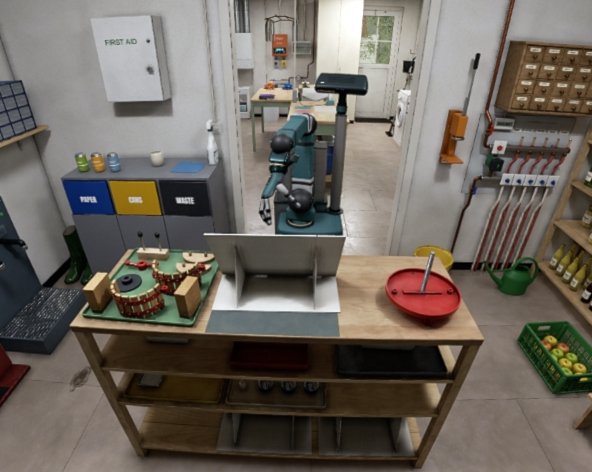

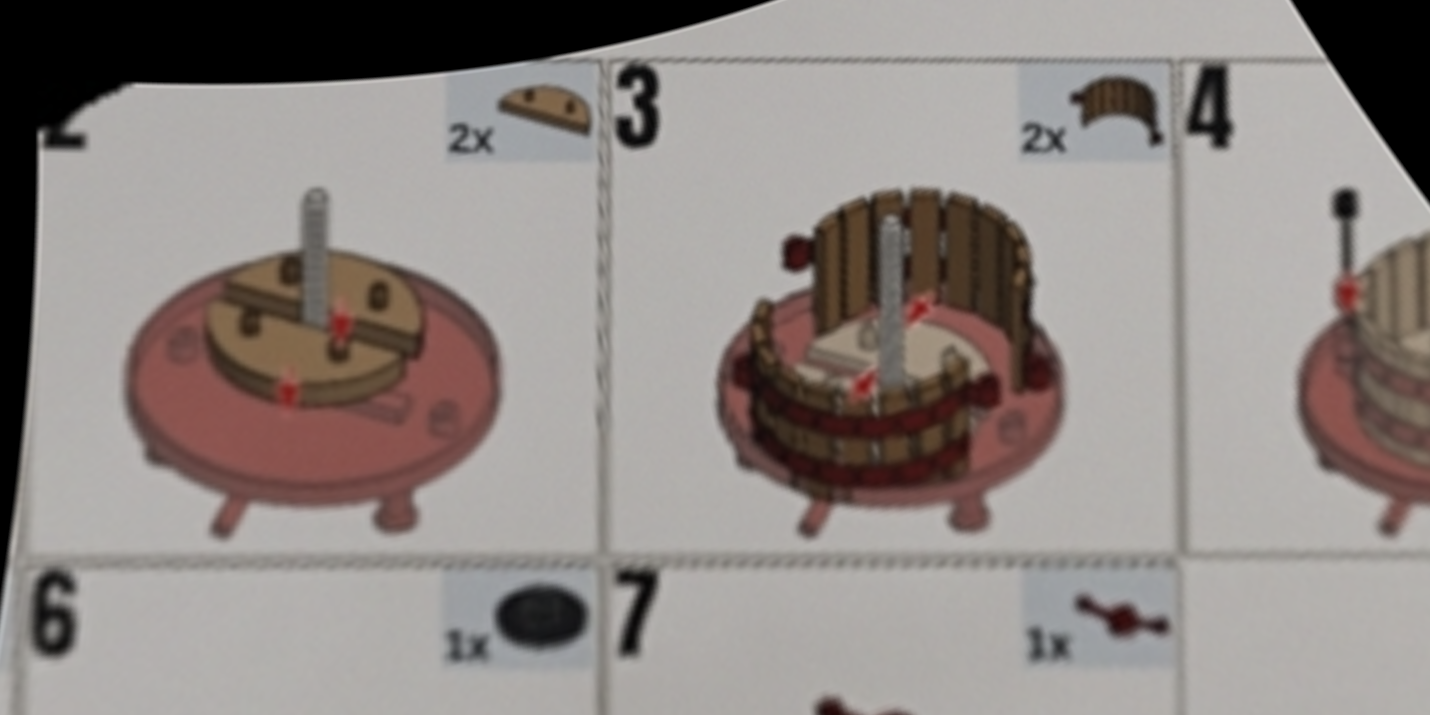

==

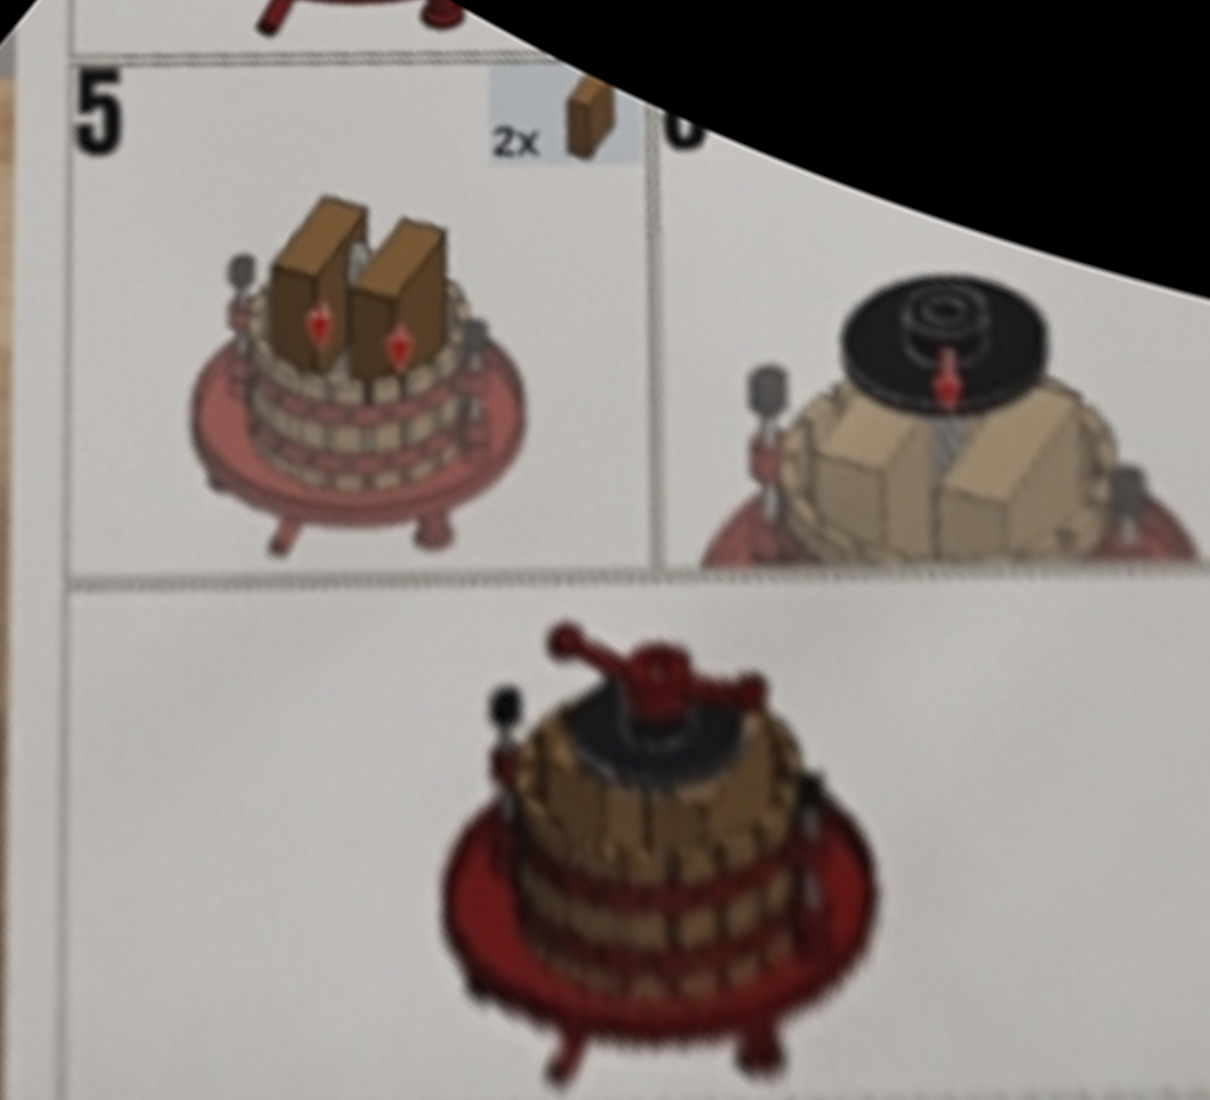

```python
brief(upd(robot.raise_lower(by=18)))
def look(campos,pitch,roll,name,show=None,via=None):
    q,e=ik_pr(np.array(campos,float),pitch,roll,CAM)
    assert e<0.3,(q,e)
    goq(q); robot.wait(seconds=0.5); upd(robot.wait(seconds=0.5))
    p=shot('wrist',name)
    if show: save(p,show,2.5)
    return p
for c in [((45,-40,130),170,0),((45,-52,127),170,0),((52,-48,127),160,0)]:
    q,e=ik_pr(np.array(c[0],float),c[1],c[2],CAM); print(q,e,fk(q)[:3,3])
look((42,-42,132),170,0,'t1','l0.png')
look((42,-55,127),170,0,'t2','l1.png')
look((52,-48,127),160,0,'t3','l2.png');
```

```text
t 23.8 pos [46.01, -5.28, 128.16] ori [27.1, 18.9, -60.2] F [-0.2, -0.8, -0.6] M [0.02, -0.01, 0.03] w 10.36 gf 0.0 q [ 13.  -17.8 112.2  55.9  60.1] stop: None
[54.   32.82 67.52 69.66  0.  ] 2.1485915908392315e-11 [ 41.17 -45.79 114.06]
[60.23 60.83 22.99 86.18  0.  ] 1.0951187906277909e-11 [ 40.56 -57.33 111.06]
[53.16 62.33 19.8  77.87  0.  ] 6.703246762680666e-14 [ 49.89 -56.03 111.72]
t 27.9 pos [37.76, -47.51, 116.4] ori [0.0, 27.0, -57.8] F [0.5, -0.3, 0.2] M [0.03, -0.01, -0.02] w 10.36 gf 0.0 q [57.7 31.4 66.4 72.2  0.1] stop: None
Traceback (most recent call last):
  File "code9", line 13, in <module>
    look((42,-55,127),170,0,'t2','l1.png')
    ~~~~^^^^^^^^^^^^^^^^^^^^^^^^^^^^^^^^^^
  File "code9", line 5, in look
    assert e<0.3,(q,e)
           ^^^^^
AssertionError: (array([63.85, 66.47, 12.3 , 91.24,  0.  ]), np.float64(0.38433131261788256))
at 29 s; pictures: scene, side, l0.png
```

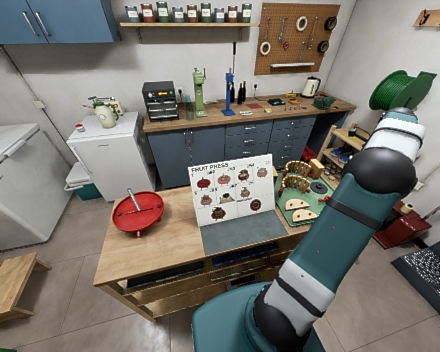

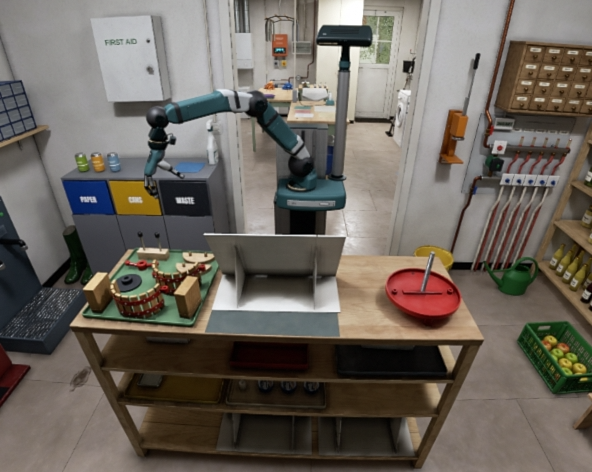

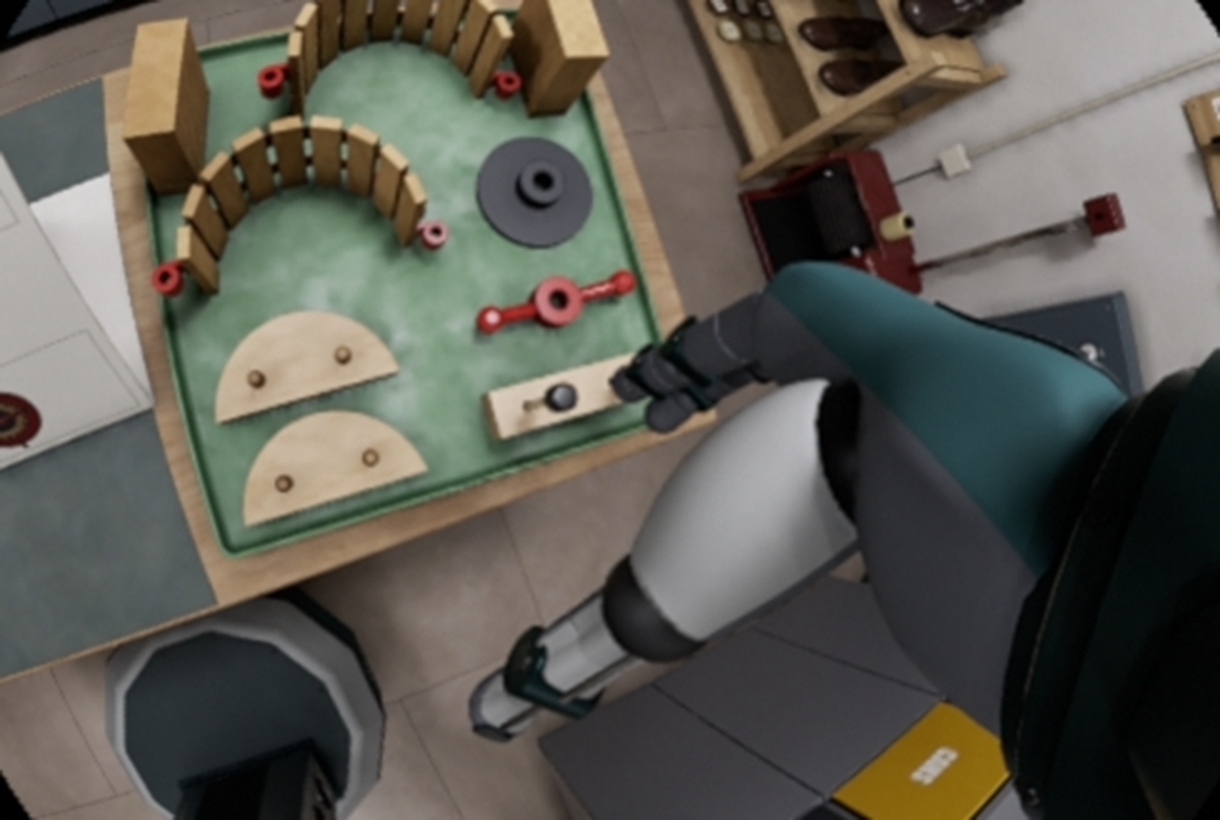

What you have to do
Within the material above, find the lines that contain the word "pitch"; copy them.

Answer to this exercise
def look(campos,pitch,roll,name,show=None,via=None):
    q,e=ik_pr(np.array(campos,float),pitch,roll,CAM)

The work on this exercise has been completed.